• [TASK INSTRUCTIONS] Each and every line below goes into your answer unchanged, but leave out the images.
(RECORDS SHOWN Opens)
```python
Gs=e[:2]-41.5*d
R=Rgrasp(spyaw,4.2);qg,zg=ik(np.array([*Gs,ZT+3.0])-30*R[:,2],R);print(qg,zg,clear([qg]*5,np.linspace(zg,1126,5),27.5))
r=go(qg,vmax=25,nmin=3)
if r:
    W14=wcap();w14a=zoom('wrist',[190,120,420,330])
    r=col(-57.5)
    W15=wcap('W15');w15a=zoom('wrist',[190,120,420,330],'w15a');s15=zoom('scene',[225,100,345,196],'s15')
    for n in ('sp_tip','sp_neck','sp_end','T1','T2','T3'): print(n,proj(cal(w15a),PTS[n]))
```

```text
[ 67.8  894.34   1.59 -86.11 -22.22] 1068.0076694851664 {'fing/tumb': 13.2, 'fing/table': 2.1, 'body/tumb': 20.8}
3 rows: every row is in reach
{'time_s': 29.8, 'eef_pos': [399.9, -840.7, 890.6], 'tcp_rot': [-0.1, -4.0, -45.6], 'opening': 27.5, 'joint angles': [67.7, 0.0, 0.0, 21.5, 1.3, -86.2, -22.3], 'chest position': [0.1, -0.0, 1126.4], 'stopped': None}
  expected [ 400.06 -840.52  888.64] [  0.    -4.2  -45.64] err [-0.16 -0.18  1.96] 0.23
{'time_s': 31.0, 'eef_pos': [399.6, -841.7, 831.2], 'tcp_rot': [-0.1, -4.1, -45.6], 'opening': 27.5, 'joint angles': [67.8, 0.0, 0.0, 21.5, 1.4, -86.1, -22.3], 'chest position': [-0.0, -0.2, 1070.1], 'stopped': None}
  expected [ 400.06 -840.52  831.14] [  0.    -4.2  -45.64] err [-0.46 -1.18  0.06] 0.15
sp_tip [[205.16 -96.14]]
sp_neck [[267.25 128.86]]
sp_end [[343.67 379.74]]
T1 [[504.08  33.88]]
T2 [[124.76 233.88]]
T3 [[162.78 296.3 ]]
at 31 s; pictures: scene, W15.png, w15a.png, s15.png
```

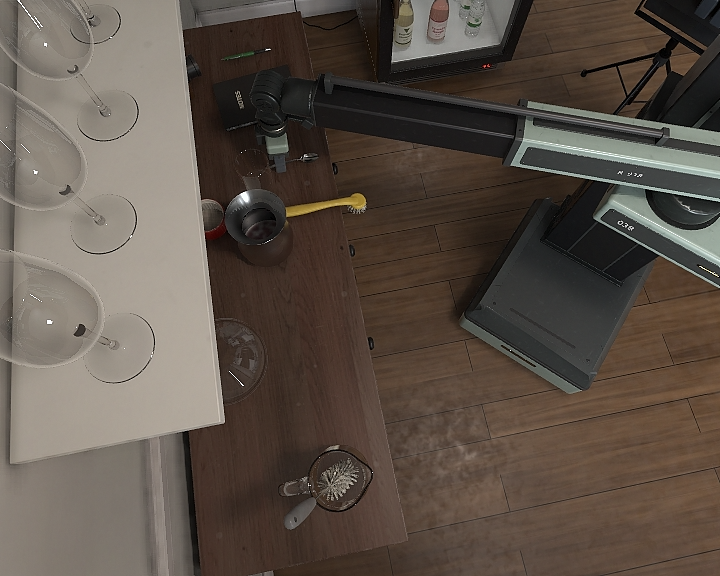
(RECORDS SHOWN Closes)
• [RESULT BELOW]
```python
Gs=e[:2]-41.5*d
R=Rgrasp(spyaw,4.2);qg,zg=ik(np.array([*Gs,ZT+3.0])-30*R[:,2],R);print(qg,zg,clear([qg]*5,np.linspace(zg,1126,5),27.5))
r=go(qg,vmax=25,nmin=3)
if r:
    W14=wcap();w14a=zoom('wrist',[190,120,420,330])
    r=col(-57.5)
    W15=wcap('W15');w15a=zoom('wrist',[190,120,420,330],'w15a');s15=zoom('scene',[225,100,345,196],'s15')
    for n in ('sp_tip','sp_neck','sp_end','T1','T2','T3'): print(n,proj(cal(w15a),PTS[n]))
```

```text
[ 67.8  894.34   1.59 -86.11 -22.22] 1068.0076694851664 {'fing/tumb': 13.2, 'fing/table': 2.1, 'body/tumb': 20.8}
3 rows: every row is in reach
{'time_s': 29.8, 'eef_pos': [399.9, -840.7, 890.6], 'tcp_rot': [-0.1, -4.0, -45.6], 'opening': 27.5, 'joint angles': [67.7, 0.0, 0.0, 21.5, 1.3, -86.2, -22.3], 'chest position': [0.1, -0.0, 1126.4], 'stopped': None}
  expected [ 400.06 -840.52  888.64] [  0.    -4.2  -45.64] err [-0.16 -0.18  1.96] 0.23
{'time_s': 31.0, 'eef_pos': [399.6, -841.7, 831.2], 'tcp_rot': [-0.1, -4.1, -45.6], 'opening': 27.5, 'joint angles': [67.8, 0.0, 0.0, 21.5, 1.4, -86.1, -22.3], 'chest position': [-0.0, -0.2, 1070.1], 'stopped': None}
  expected [ 400.06 -840.52  831.14] [  0.    -4.2  -45.64] err [-0.46 -1.18  0.06] 0.15
sp_tip [[205.16 -96.14]]
sp_neck [[267.25 128.86]]
sp_end [[343.67 379.74]]
T1 [[504.08  33.88]]
T2 [[124.76 233.88]]
T3 [[162.78 296.3 ]]
at 31 s; pictures: scene, W15.png, w15a.png, s15.png
```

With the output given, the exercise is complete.